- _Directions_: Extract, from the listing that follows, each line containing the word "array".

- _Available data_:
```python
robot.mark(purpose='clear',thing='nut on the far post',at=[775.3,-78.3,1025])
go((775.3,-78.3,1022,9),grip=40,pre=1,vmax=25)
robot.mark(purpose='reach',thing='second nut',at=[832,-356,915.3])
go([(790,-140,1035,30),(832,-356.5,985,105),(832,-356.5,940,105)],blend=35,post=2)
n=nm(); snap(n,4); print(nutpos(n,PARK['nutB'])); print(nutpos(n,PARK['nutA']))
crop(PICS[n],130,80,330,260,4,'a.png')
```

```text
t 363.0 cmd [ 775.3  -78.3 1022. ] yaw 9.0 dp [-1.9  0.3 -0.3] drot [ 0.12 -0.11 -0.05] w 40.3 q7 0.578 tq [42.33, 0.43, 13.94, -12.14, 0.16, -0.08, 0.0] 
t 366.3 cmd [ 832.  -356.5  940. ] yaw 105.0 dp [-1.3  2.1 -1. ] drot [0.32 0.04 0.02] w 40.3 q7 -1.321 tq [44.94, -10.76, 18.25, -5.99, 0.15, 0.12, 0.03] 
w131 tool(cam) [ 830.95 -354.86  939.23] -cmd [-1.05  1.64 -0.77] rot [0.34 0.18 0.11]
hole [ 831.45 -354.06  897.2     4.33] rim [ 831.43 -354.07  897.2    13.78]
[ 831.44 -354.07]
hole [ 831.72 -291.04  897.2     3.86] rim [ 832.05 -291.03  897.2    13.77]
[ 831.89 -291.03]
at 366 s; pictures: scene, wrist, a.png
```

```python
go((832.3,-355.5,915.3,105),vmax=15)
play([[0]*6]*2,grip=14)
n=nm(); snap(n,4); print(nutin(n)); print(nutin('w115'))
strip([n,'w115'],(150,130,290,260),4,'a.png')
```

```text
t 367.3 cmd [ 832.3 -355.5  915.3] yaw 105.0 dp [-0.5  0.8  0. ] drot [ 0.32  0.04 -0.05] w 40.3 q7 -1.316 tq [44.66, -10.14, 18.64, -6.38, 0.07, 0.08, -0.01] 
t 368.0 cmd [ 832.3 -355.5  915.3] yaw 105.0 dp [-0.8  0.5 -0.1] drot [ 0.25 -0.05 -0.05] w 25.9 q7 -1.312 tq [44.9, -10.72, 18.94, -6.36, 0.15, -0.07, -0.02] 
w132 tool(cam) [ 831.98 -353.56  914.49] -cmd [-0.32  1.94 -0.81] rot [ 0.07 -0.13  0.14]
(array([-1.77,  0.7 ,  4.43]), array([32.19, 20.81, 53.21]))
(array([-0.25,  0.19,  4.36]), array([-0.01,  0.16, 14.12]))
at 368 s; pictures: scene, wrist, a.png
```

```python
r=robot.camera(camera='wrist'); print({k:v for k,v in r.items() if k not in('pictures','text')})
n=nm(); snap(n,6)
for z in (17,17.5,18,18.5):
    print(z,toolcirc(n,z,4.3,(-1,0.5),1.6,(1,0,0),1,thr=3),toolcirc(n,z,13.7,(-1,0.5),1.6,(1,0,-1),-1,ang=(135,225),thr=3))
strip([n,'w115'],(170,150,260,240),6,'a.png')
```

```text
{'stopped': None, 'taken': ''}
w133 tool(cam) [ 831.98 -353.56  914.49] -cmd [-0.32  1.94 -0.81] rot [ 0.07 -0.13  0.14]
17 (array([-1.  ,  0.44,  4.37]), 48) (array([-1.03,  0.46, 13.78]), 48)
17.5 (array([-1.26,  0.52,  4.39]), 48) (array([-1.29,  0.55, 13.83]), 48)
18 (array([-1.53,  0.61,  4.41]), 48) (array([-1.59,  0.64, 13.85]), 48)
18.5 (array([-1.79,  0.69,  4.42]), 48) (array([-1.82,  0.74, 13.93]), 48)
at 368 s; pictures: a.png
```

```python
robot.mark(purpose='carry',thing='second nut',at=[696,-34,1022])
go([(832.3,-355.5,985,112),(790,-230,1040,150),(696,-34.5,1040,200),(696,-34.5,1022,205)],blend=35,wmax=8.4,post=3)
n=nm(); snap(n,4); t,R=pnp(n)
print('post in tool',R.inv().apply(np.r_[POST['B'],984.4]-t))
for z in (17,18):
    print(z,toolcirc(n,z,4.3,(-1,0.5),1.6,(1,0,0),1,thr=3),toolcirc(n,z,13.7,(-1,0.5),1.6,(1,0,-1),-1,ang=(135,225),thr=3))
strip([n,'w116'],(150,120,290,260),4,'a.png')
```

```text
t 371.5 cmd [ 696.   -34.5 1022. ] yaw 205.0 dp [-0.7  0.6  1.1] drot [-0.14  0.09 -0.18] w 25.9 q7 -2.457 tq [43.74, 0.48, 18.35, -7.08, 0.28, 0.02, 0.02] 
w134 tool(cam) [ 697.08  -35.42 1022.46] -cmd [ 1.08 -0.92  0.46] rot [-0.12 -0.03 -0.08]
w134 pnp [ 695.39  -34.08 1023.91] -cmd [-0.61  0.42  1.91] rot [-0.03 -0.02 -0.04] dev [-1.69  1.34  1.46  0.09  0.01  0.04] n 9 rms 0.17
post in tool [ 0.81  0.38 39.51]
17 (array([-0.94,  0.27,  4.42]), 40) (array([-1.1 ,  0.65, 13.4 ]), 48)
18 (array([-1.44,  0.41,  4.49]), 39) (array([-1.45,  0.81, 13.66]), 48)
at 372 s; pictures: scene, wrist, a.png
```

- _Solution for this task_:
(array([-1.77,  0.7 ,  4.43]), array([32.19, 20.81, 53.21]))
(array([-0.25,  0.19,  4.36]), array([-0.01,  0.16, 14.12]))
17 (array([-1.  ,  0.44,  4.37]), 48) (array([-1.03,  0.46, 13.78]), 48)
17.5 (array([-1.26,  0.52,  4.39]), 48) (array([-1.29,  0.55, 13.83]), 48)
18 (array([-1.53,  0.61,  4.41]), 48) (array([-1.59,  0.64, 13.85]), 48)
18.5 (array([-1.79,  0.69,  4.42]), 48) (array([-1.82,  0.74, 13.93]), 48)
17 (array([-0.94,  0.27,  4.42]), 40) (array([-1.1 ,  0.65, 13.4 ]), 48)
18 (array([-1.44,  0.41,  4.49]), 39) (array([-1.45,  0.81, 13.66]), 48)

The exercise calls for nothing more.